O exemplo cubano mostra-nos como é possível reorganizar a nossa agricultura de forma a reduzir o uso de energia e de químicos, preservando os solos e libertando a produção de alimentos da dependência do petróleo. Mas também nos mostra como essa reorganização tem sido feita sobretudo à custa da força coerciva exercida pelo fim do acesso aos recursos. Daí que seja necessário sobretudo promover uma mudança consciente, envolvendo a população e o governo. Caso contrário, mudaremos apenas quando for absolutamente imperativo e aí já teremos de lidar com danos ecológicos irreversíveis.

[1] Ver entrevista com o permaculturalista Roberto Pérez Rivero.

[2] Miguel A. Altieri e Fernando R. Funes-Monzote, “The paradox of Cuban agriculture”,Monthly Review, Janeiro 2012.

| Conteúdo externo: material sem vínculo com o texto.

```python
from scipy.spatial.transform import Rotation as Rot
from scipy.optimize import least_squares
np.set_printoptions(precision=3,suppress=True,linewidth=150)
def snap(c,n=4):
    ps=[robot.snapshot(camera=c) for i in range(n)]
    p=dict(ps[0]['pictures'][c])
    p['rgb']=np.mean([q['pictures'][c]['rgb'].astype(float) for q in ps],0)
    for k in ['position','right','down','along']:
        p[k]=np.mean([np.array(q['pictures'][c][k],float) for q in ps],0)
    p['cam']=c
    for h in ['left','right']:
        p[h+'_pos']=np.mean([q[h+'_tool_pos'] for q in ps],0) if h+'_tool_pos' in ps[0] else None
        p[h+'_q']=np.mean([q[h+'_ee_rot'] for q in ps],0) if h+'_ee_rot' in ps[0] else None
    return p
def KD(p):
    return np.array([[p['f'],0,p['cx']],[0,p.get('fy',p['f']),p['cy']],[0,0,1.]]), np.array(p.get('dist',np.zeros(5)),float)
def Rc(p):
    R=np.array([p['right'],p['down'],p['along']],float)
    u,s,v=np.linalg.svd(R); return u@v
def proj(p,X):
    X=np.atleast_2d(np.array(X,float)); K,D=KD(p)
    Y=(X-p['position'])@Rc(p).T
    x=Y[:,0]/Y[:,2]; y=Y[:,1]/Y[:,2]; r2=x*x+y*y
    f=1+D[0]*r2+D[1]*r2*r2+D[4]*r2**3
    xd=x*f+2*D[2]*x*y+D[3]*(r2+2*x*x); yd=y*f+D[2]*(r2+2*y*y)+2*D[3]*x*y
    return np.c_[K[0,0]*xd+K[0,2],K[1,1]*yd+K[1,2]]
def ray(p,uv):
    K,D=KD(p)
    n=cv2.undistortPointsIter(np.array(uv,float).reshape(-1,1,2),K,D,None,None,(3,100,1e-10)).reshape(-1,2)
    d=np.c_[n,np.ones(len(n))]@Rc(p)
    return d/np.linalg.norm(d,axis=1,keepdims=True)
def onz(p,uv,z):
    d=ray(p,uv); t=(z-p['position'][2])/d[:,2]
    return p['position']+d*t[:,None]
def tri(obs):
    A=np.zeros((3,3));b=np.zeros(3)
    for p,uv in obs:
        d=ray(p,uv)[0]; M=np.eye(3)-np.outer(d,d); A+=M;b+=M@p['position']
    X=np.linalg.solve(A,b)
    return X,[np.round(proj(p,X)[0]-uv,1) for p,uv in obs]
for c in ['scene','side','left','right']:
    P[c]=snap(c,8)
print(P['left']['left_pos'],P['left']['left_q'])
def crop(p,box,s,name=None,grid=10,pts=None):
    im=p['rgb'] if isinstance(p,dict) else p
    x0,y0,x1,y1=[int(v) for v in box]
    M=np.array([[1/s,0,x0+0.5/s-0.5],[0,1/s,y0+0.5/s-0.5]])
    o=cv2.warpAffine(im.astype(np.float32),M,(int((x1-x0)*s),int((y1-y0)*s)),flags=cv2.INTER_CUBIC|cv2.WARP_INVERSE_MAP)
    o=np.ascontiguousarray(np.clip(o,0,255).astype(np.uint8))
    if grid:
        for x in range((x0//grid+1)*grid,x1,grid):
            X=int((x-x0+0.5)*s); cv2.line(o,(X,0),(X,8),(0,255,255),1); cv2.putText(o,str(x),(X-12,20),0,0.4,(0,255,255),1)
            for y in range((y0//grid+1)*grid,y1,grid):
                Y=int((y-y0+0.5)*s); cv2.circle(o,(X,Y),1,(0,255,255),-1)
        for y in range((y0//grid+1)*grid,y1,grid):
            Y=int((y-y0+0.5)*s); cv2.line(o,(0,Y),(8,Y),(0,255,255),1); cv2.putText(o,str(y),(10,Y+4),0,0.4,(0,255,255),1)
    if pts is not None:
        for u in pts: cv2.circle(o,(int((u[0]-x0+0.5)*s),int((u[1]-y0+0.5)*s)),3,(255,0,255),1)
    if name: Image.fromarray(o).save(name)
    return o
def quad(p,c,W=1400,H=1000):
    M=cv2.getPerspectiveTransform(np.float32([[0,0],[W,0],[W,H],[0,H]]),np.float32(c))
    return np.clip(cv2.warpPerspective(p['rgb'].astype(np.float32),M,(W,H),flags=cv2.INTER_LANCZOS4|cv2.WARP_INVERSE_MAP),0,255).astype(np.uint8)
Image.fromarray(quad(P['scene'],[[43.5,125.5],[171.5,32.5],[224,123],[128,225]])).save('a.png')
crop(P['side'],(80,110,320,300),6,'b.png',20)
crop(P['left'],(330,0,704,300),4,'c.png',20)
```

Ricardo Coelho é economista e especializado em economia ecologica.

2 comentários:

  1. "Mudar quando for imperativo", eis a questão. Acho ingênuos esses comentários de alguns deslumbrados com a agroecologia em Cuba, como se eles praticassem a agroecologia porque querem, e não por não ter escolha! Pra mim, a maior prova do fracasso dessa "agroecologia" atual é o fato de que ela, mesmo amplamente disseminada, não consegue suprir nem metade das necessidades de um país - e estamos falando de de um país "pequeno", com uma população menor do que São Paulo!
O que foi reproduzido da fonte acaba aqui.